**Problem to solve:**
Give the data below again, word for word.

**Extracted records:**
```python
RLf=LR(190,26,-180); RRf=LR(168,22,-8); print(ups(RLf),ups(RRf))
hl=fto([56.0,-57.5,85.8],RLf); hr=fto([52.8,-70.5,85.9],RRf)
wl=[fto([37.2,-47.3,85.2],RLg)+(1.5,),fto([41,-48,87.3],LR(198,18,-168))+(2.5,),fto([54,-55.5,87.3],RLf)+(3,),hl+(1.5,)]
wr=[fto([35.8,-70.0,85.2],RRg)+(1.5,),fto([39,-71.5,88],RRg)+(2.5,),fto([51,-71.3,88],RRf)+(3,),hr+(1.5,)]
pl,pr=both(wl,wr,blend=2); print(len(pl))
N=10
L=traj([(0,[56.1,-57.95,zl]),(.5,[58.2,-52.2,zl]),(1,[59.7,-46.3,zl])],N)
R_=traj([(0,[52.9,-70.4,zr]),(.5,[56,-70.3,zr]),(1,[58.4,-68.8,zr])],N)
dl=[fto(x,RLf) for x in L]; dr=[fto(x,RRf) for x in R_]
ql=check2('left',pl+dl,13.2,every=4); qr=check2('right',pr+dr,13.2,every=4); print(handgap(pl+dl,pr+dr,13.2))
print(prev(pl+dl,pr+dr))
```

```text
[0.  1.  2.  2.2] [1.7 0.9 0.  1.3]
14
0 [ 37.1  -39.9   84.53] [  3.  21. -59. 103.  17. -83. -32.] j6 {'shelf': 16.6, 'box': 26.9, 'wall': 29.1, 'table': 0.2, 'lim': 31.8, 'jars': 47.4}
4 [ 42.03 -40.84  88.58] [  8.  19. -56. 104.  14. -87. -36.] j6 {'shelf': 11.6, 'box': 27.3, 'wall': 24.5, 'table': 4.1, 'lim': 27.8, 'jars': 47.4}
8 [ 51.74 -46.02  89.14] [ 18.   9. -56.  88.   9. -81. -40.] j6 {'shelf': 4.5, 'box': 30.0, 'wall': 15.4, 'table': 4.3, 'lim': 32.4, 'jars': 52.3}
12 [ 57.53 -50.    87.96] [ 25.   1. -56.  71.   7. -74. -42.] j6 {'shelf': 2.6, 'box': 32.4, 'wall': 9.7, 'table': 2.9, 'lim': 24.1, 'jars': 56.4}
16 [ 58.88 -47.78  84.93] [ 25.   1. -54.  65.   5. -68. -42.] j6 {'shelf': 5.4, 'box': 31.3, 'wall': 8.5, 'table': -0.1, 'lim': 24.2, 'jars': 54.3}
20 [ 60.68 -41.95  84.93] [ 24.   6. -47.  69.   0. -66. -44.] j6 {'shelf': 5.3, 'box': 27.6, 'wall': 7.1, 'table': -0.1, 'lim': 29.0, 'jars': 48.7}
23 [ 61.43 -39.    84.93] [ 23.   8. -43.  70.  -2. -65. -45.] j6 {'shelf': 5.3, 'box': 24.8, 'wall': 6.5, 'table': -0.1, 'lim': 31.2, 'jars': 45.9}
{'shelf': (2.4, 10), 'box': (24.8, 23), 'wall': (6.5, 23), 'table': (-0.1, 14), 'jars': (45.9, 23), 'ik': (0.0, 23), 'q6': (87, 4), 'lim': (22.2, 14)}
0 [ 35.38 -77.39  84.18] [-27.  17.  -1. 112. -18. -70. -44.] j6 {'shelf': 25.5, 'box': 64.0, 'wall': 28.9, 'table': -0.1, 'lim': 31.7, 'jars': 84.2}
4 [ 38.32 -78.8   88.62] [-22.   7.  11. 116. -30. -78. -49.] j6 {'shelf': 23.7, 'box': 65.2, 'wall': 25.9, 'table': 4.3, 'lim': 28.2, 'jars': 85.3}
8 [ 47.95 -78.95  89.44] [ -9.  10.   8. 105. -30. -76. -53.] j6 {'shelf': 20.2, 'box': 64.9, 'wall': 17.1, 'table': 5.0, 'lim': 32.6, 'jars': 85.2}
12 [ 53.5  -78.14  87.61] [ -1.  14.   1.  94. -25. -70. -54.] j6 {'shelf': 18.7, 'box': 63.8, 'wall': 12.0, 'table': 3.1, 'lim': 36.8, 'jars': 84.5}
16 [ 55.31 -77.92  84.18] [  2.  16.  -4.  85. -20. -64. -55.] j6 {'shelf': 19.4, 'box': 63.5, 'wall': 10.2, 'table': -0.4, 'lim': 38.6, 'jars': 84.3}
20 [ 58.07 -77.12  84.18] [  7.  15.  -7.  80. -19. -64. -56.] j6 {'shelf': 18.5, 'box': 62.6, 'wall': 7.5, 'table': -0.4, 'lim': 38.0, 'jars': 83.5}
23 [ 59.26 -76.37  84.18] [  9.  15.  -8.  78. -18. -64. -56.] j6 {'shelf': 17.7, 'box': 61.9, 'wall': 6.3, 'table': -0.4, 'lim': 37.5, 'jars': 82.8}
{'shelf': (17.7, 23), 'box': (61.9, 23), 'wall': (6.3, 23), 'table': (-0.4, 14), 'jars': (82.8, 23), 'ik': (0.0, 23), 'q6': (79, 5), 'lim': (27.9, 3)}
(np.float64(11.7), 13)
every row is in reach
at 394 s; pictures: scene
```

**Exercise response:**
```python
RLf=LR(190,26,-180); RRf=LR(168,22,-8); print(ups(RLf),ups(RRf))
hl=fto([56.0,-57.5,85.8],RLf); hr=fto([52.8,-70.5,85.9],RRf)
wl=[fto([37.2,-47.3,85.2],RLg)+(1.5,),fto([41,-48,87.3],LR(198,18,-168))+(2.5,),fto([54,-55.5,87.3],RLf)+(3,),hl+(1.5,)]
wr=[fto([35.8,-70.0,85.2],RRg)+(1.5,),fto([39,-71.5,88],RRg)+(2.5,),fto([51,-71.3,88],RRf)+(3,),hr+(1.5,)]
pl,pr=both(wl,wr,blend=2); print(len(pl))
N=10
L=traj([(0,[56.1,-57.95,zl]),(.5,[58.2,-52.2,zl]),(1,[59.7,-46.3,zl])],N)
R_=traj([(0,[52.9,-70.4,zr]),(.5,[56,-70.3,zr]),(1,[58.4,-68.8,zr])],N)
dl=[fto(x,RLf) for x in L]; dr=[fto(x,RRf) for x in R_]
ql=check2('left',pl+dl,13.2,every=4); qr=check2('right',pr+dr,13.2,every=4); print(handgap(pl+dl,pr+dr,13.2))
print(prev(pl+dl,pr+dr))
```

```text
[0.  1.  2.  2.2] [1.7 0.9 0.  1.3]
14
0 [ 37.1  -39.9   84.53] [  3.  21. -59. 103.  17. -83. -32.] j6 {'shelf': 16.6, 'box': 26.9, 'wall': 29.1, 'table': 0.2, 'lim': 31.8, 'jars': 47.4}
4 [ 42.03 -40.84  88.58] [  8.  19. -56. 104.  14. -87. -36.] j6 {'shelf': 11.6, 'box': 27.3, 'wall': 24.5, 'table': 4.1, 'lim': 27.8, 'jars': 47.4}
8 [ 51.74 -46.02  89.14] [ 18.   9. -56.  88.   9. -81. -40.] j6 {'shelf': 4.5, 'box': 30.0, 'wall': 15.4, 'table': 4.3, 'lim': 32.4, 'jars': 52.3}
12 [ 57.53 -50.    87.96] [ 25.   1. -56.  71.   7. -74. -42.] j6 {'shelf': 2.6, 'box': 32.4, 'wall': 9.7, 'table': 2.9, 'lim': 24.1, 'jars': 56.4}
16 [ 58.88 -47.78  84.93] [ 25.   1. -54.  65.   5. -68. -42.] j6 {'shelf': 5.4, 'box': 31.3, 'wall': 8.5, 'table': -0.1, 'lim': 24.2, 'jars': 54.3}
20 [ 60.68 -41.95  84.93] [ 24.   6. -47.  69.   0. -66. -44.] j6 {'shelf': 5.3, 'box': 27.6, 'wall': 7.1, 'table': -0.1, 'lim': 29.0, 'jars': 48.7}
23 [ 61.43 -39.    84.93] [ 23.   8. -43.  70.  -2. -65. -45.] j6 {'shelf': 5.3, 'box': 24.8, 'wall': 6.5, 'table': -0.1, 'lim': 31.2, 'jars': 45.9}
{'shelf': (2.4, 10), 'box': (24.8, 23), 'wall': (6.5, 23), 'table': (-0.1, 14), 'jars': (45.9, 23), 'ik': (0.0, 23), 'q6': (87, 4), 'lim': (22.2, 14)}
0 [ 35.38 -77.39  84.18] [-27.  17.  -1. 112. -18. -70. -44.] j6 {'shelf': 25.5, 'box': 64.0, 'wall': 28.9, 'table': -0.1, 'lim': 31.7, 'jars': 84.2}
4 [ 38.32 -78.8   88.62] [-22.   7.  11. 116. -30. -78. -49.] j6 {'shelf': 23.7, 'box': 65.2, 'wall': 25.9, 'table': 4.3, 'lim': 28.2, 'jars': 85.3}
8 [ 47.95 -78.95  89.44] [ -9.  10.   8. 105. -30. -76. -53.] j6 {'shelf': 20.2, 'box': 64.9, 'wall': 17.1, 'table': 5.0, 'lim': 32.6, 'jars': 85.2}
12 [ 53.5  -78.14  87.61] [ -1.  14.   1.  94. -25. -70. -54.] j6 {'shelf': 18.7, 'box': 63.8, 'wall': 12.0, 'table': 3.1, 'lim': 36.8, 'jars': 84.5}
16 [ 55.31 -77.92  84.18] [  2.  16.  -4.  85. -20. -64. -55.] j6 {'shelf': 19.4, 'box': 63.5, 'wall': 10.2, 'table': -0.4, 'lim': 38.6, 'jars': 84.3}
20 [ 58.07 -77.12  84.18] [  7.  15.  -7.  80. -19. -64. -56.] j6 {'shelf': 18.5, 'box': 62.6, 'wall': 7.5, 'table': -0.4, 'lim': 38.0, 'jars': 83.5}
23 [ 59.26 -76.37  84.18] [  9.  15.  -8.  78. -18. -64. -56.] j6 {'shelf': 17.7, 'box': 61.9, 'wall': 6.3, 'table': -0.4, 'lim': 37.5, 'jars': 82.8}
{'shelf': (17.7, 23), 'box': (61.9, 23), 'wall': (6.3, 23), 'table': (-0.4, 14), 'jars': (82.8, 23), 'ik': (0.0, 23), 'q6': (79, 5), 'lim': (27.9, 3)}
(np.float64(11.7), 13)
every row is in reach
at 394 s; pictures: scene
```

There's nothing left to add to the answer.